Simesa 01:55, 30 December 2005 (UTC)
I am not sure which graph that vote is referring to; I voted with those editors to exclude the first revision. Are you sure you are representing the vote correctly? —James S. 03:28, 30 December 2005 (UTC)
You make my point - what says that an exponential or low-order polynomial fit is adequate? Intuitively, there's a maximum to the damage simply because there's a maximum to the number of storms.
Simesa 01:55, 30 December 2005 (UTC)
Are you familiar with the process of regresion? The equations chosen were selected because they had the least sum-of-squares error, as measured by adjusting by the number of parameters and adjusted degrees of freedom. Do you have any evidence that a more poorly-fitting model would be a better prediction? Your intuition may be misleading you. Average storm strength is a function of the average wind speed (laminar and turbulent kinetic energy) in the 3D field, which is proportional to atmospheric energy over temperature (localized molecular kinetic energy.) Do you believe that there is a maximum global average windspeed? If so, what do you beleve it is? Do you believe the current global average windspeed is anywhere near it? —James S. 03:28, 30 December 2005 (UTC)
Yes, I am highly familiar with regression, having had several years of college math beyond calculus plus engineering. But it isn't the tightness of fit to pre-2001 data that's the question (although a higher-order polynomial would be better), it's the plausibility of the extrapolation when limits may come into play. The originator of the Saffir-Simpson scale said:
"When you get up into winds in excess of 155 mph you have enough damage," Simpson said in a 1999 interview with the National Weather Log, a publication of the National Oceanic and Atmospheric Administration. "If that extreme wind sustains itself for as much as six seconds on a building it's going to cause rupturing damages that are serious no matter how well it's engineered. So I think that it's immaterial what will happen with winds stronger than 156 miles per hour. That's the reason why we didn't try to go any higher than that," Simpson said.
Simesa 09:30, 30 December 2005 (UTC)

Based on reports of $200 billion in 2005, the above graph based on the same data ending in 1998 predicts the 2005 results more accurately. It also has a wider confidence interval, addressing many of the objections to the other graphs. —James S. 20:48, 1 January 2006 (UTC)

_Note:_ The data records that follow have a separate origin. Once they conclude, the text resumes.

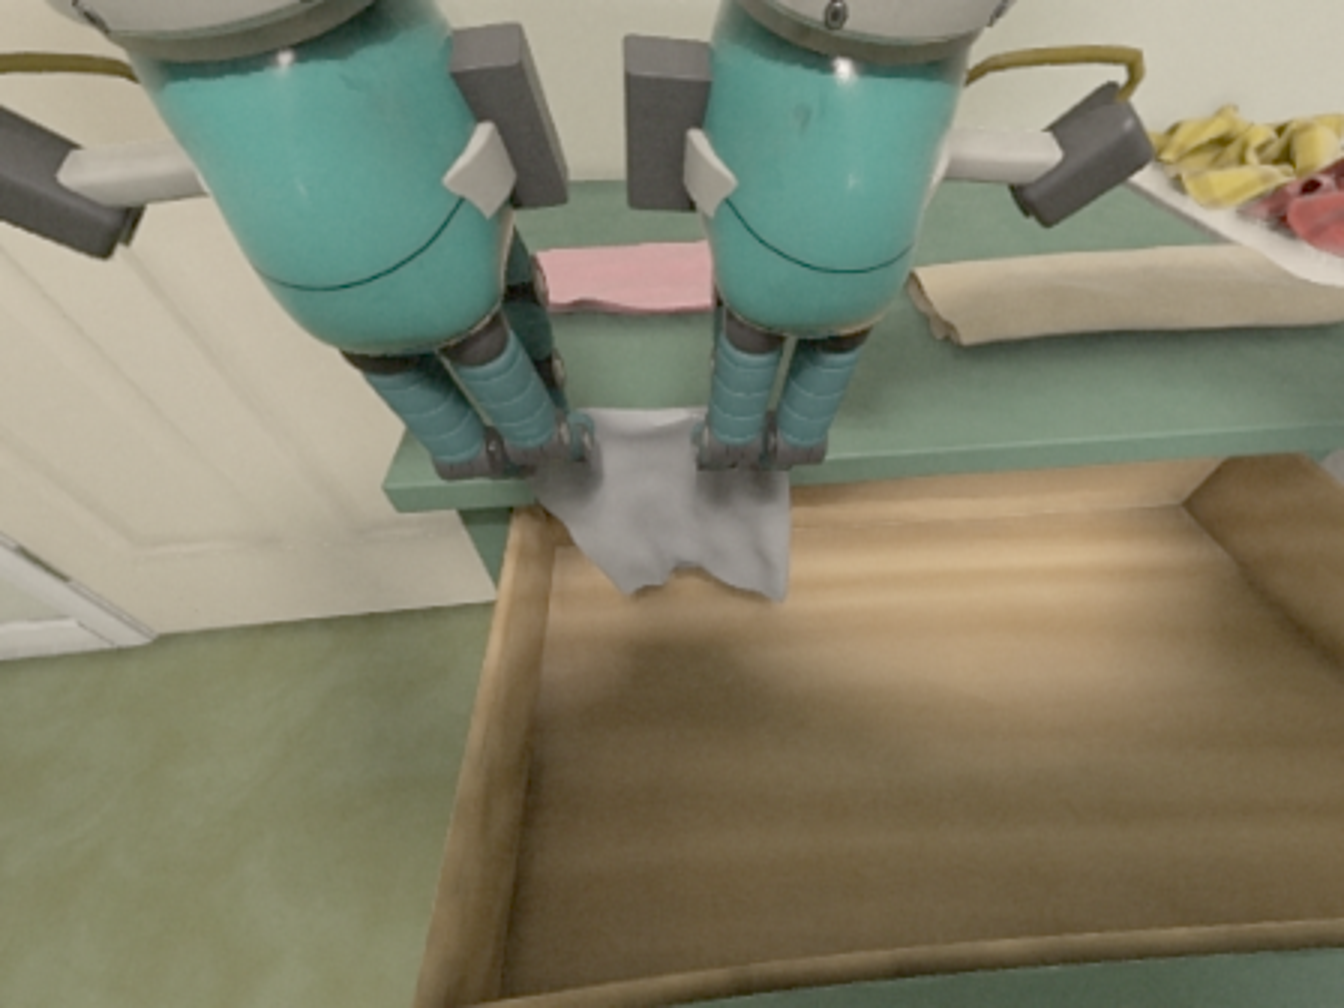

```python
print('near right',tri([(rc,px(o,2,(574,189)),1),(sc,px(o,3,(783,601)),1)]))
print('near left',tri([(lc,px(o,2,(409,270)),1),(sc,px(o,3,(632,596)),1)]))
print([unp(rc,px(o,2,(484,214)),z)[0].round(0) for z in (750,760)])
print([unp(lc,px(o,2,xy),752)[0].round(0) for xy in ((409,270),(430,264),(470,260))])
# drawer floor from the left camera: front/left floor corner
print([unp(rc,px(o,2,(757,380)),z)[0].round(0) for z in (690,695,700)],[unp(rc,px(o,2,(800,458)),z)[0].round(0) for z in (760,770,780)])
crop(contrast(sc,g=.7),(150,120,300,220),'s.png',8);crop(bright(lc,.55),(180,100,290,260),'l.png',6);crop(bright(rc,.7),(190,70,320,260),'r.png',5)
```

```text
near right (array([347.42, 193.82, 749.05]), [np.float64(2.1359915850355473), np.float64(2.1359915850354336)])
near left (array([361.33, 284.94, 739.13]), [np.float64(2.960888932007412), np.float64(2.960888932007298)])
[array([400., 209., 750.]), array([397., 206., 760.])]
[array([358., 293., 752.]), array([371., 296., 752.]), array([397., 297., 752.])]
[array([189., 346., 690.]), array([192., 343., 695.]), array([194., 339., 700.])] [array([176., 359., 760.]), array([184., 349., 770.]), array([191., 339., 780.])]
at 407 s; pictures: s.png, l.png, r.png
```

There still has to be physical significance behind the projections. Yes, 2005 fits because New Orleans was hit (and because it was uniquely low-lying) and the Gulf Coast was hit by both Katrina and Rita. But you're predicting three times that much new damage every year by 2010? Thirteen times that every year by 2020? That would be around 90 city hits through 2020 - not only would we expect people to learn from these, but these cease to be independent (that is, we should expect cities to start being hit more than once), invalidating one of your assumptions. Simesa 08:58, 14 January 2006 (UTC)

Proportion of extreme weather costs attributable to global warming

{{reqdiagram}}

Does anyone have any good sources on this? —James S. 08:28, 3 January 2006 (UTC)

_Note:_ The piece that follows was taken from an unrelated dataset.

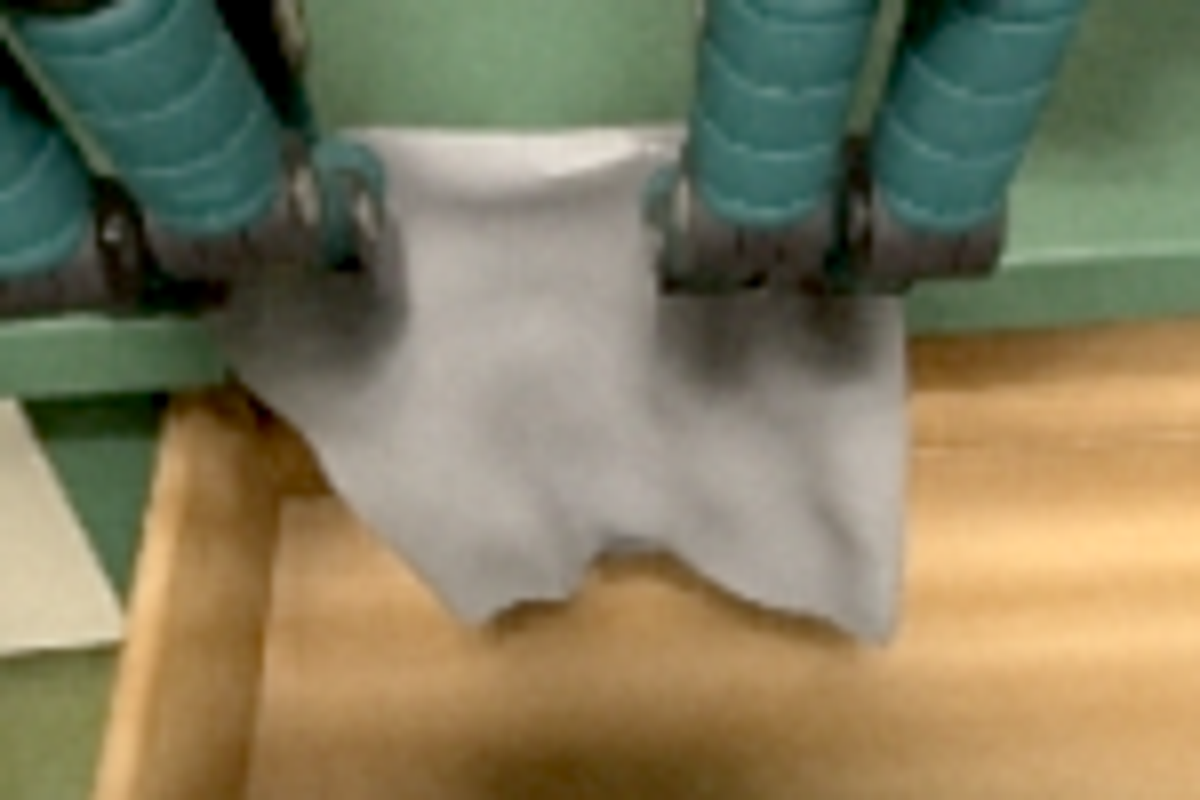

I suggest browsing the IPCC report, and Roger Pielke's blog http://sciencepolicy.colorado.edu/prometheus/. There's lots of good stuff there that you won't like (I often don't). For example this: http://sciencepolicy.colorado.edu/prometheus/archives/disasters/000653exchange_in_todays_.html William M. Connolley 10:39, 3 January 2006 (UTC).
Great stuff! The citation by Evan Mills of this work and Choi & Fisher in Clim. Change 58, 149 (2003) seems to be the best quantifications. —James S. 22:43, 3 January 2006 (UTC)

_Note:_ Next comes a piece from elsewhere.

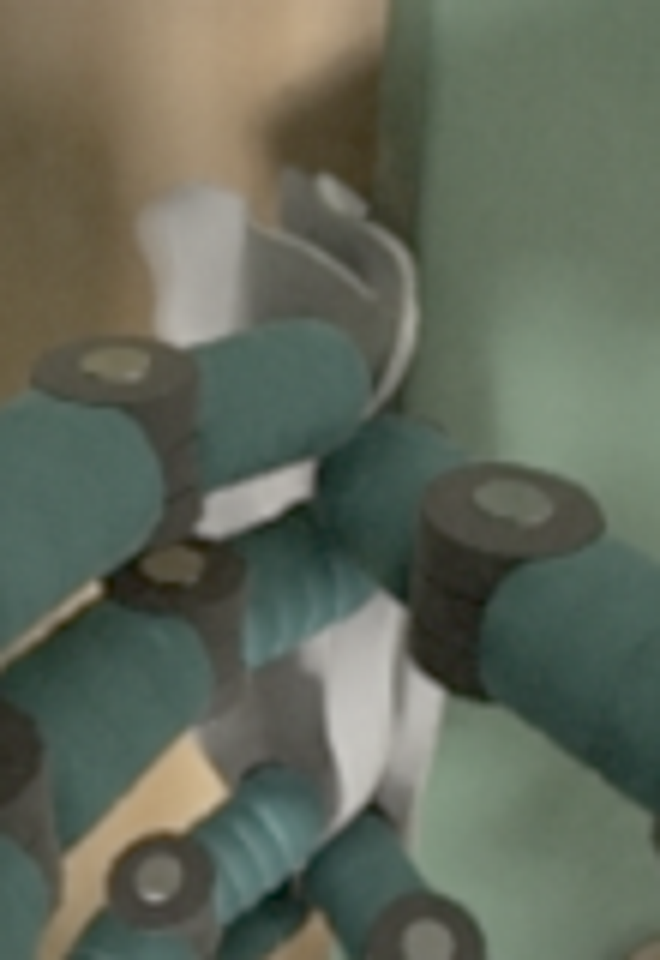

Reducing carbon dioxide emissions from a high to a low scenario would reduce the impact on losses and insurers’ capital requirements for extreme windstorms by 80%. Action to reduce society’s vulnerability to some inevitable impacts of climate change, for example through more resilient buildings and improved flood defences, could also result in considerable, but targeted, cost-savings.[4]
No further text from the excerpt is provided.